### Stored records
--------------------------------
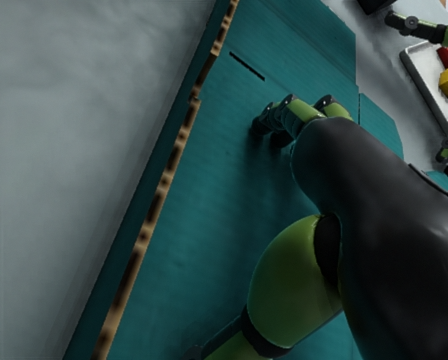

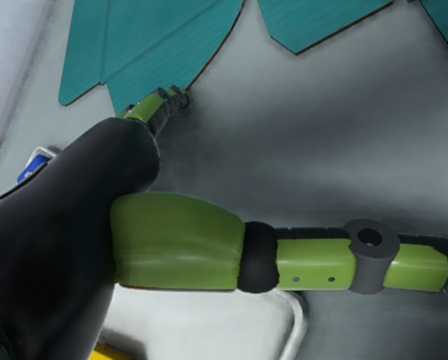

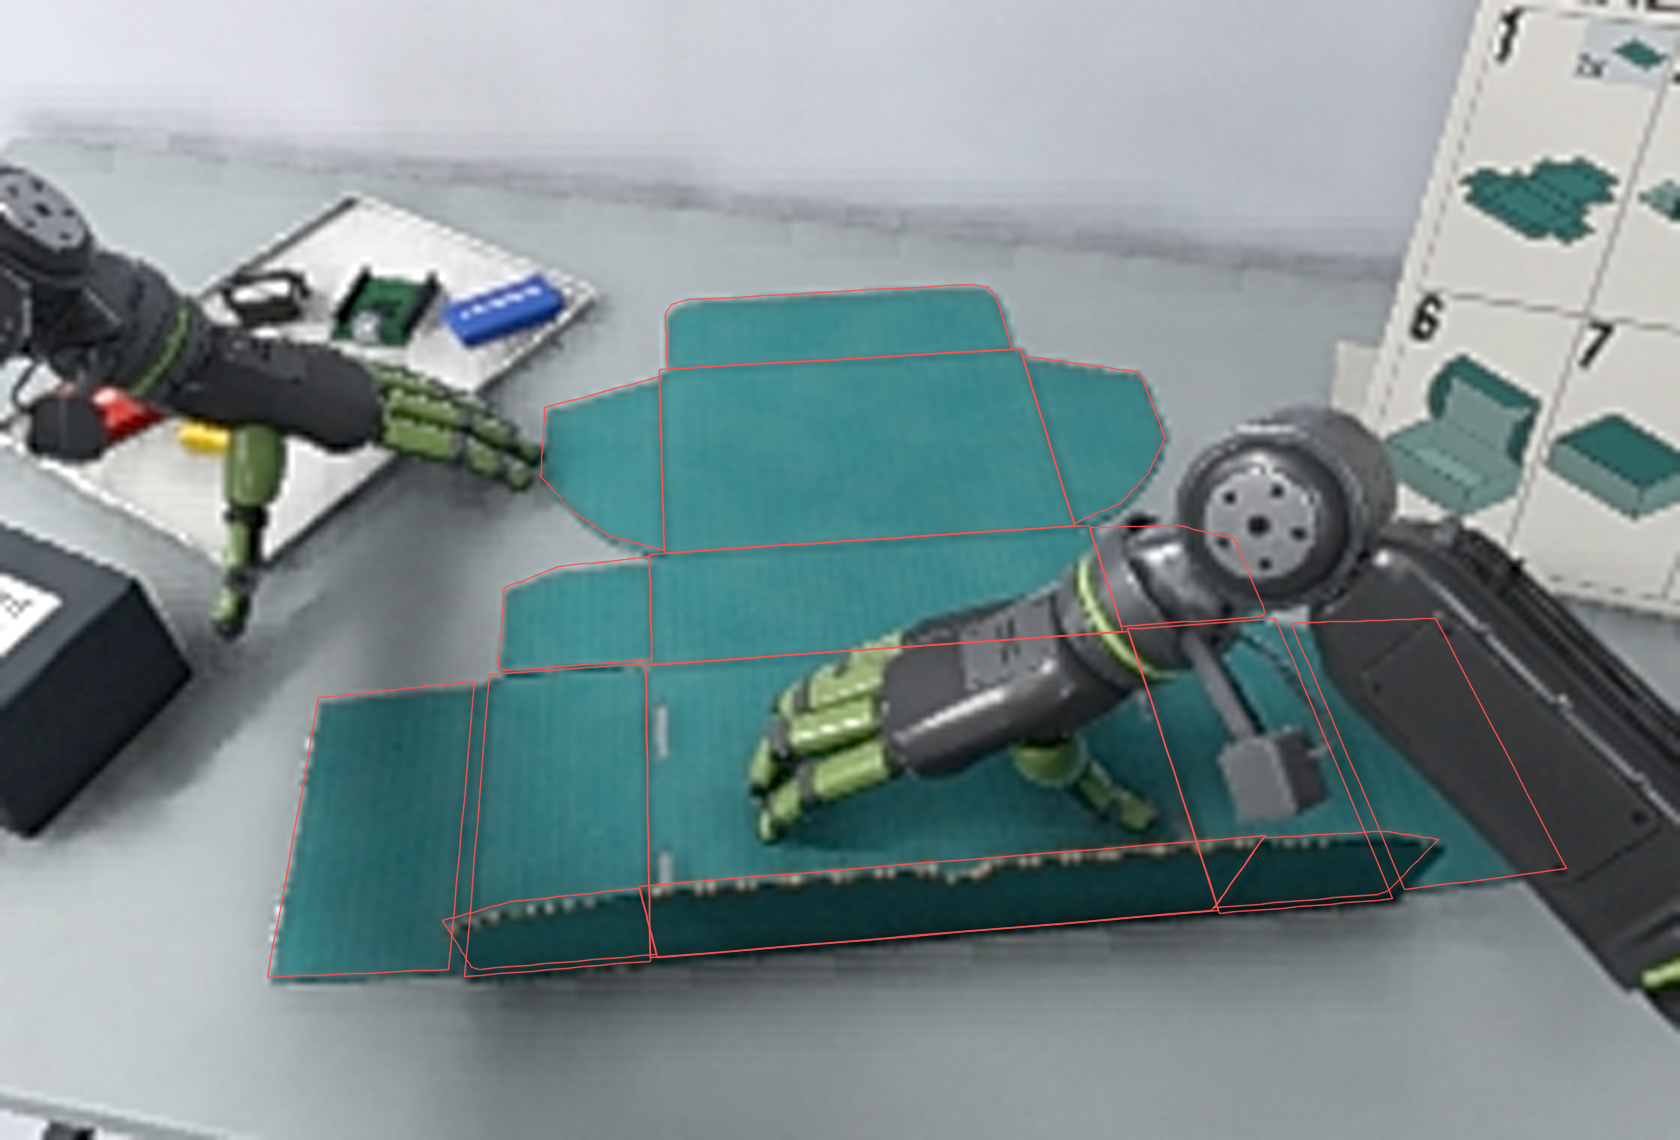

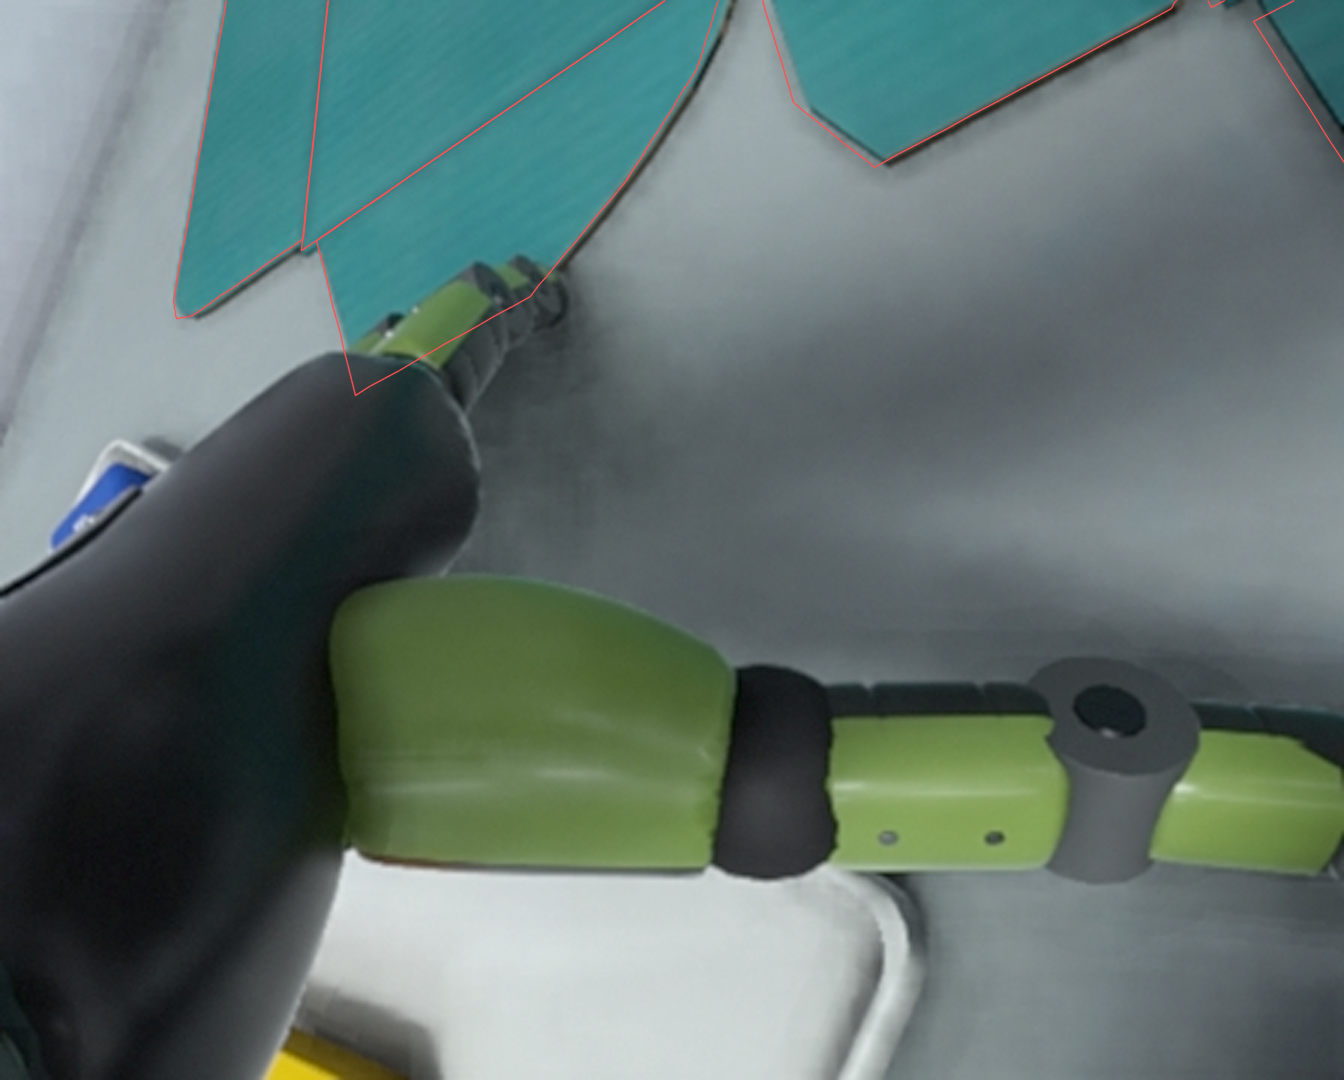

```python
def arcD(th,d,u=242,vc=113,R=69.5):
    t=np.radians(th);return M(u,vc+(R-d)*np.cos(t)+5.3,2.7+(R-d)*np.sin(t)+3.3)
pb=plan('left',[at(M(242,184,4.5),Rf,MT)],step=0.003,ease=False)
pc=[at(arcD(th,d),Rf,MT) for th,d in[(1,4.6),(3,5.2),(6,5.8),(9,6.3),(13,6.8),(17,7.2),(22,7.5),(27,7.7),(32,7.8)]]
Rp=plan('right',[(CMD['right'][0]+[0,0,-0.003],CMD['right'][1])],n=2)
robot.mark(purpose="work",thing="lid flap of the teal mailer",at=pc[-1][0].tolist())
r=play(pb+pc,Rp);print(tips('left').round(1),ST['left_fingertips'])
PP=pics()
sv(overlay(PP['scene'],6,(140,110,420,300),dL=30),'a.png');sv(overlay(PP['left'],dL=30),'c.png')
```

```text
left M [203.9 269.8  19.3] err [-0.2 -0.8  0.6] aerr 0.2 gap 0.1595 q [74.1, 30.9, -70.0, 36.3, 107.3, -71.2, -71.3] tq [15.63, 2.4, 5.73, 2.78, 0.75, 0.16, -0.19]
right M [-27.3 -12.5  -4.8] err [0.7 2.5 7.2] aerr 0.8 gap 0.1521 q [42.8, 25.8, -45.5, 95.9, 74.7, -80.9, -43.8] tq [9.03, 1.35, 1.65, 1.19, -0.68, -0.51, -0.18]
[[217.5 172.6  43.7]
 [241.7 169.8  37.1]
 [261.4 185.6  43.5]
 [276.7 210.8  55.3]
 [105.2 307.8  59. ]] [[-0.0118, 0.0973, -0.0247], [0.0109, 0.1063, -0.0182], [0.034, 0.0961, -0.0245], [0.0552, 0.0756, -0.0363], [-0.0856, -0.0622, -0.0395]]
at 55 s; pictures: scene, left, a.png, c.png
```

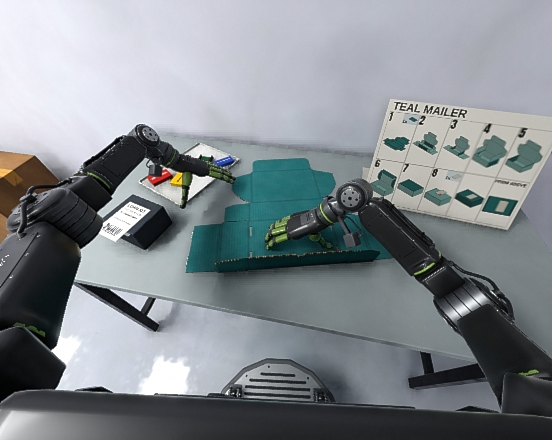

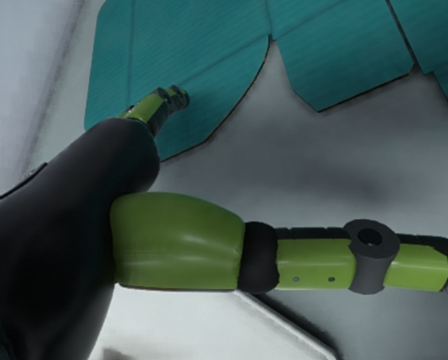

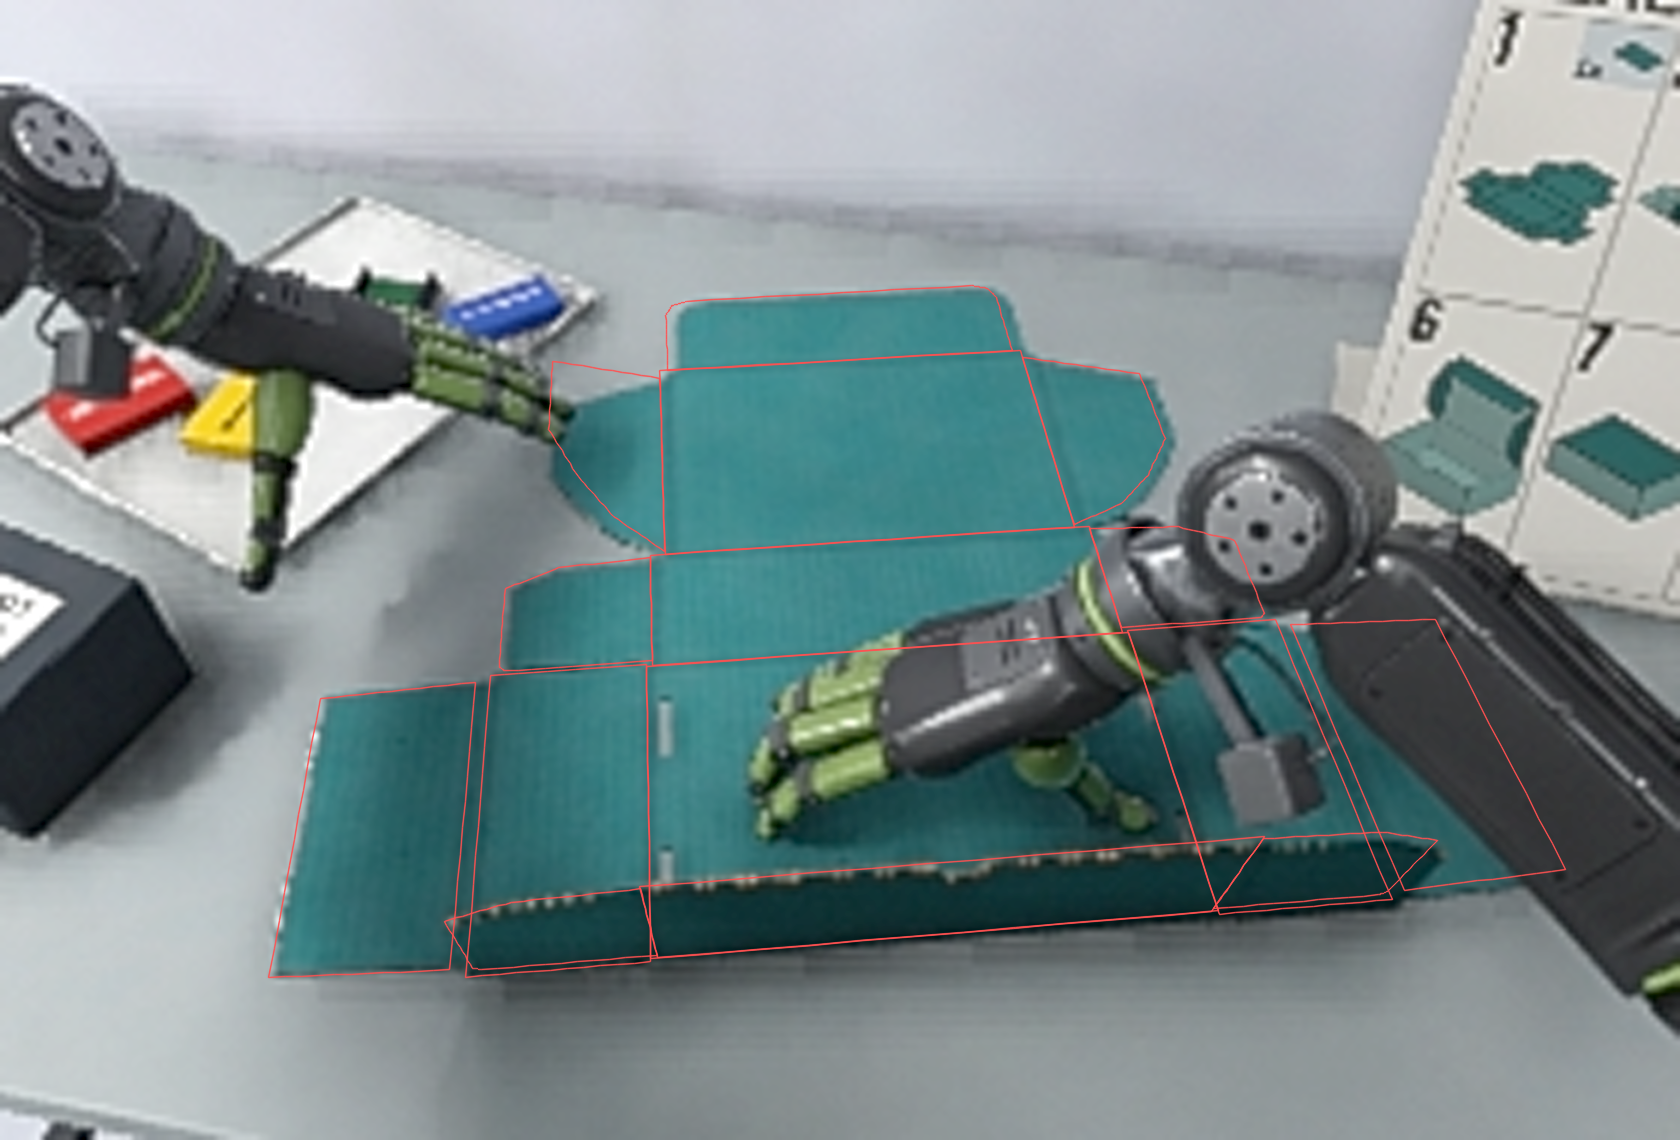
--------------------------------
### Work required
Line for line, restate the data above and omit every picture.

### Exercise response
```python
def arcD(th,d,u=242,vc=113,R=69.5):
    t=np.radians(th);return M(u,vc+(R-d)*np.cos(t)+5.3,2.7+(R-d)*np.sin(t)+3.3)
pb=plan('left',[at(M(242,184,4.5),Rf,MT)],step=0.003,ease=False)
pc=[at(arcD(th,d),Rf,MT) for th,d in[(1,4.6),(3,5.2),(6,5.8),(9,6.3),(13,6.8),(17,7.2),(22,7.5),(27,7.7),(32,7.8)]]
Rp=plan('right',[(CMD['right'][0]+[0,0,-0.003],CMD['right'][1])],n=2)
robot.mark(purpose="work",thing="lid flap of the teal mailer",at=pc[-1][0].tolist())
r=play(pb+pc,Rp);print(tips('left').round(1),ST['left_fingertips'])
PP=pics()
sv(overlay(PP['scene'],6,(140,110,420,300),dL=30),'a.png');sv(overlay(PP['left'],dL=30),'c.png')
```

```text
left M [203.9 269.8  19.3] err [-0.2 -0.8  0.6] aerr 0.2 gap 0.1595 q [74.1, 30.9, -70.0, 36.3, 107.3, -71.2, -71.3] tq [15.63, 2.4, 5.73, 2.78, 0.75, 0.16, -0.19]
right M [-27.3 -12.5  -4.8] err [0.7 2.5 7.2] aerr 0.8 gap 0.1521 q [42.8, 25.8, -45.5, 95.9, 74.7, -80.9, -43.8] tq [9.03, 1.35, 1.65, 1.19, -0.68, -0.51, -0.18]
[[217.5 172.6  43.7]
 [241.7 169.8  37.1]
 [261.4 185.6  43.5]
 [276.7 210.8  55.3]
 [105.2 307.8  59. ]] [[-0.0118, 0.0973, -0.0247], [0.0109, 0.1063, -0.0182], [0.034, 0.0961, -0.0245], [0.0552, 0.0756, -0.0363], [-0.0856, -0.0622, -0.0395]]
at 55 s; pictures: scene, left, a.png, c.png
```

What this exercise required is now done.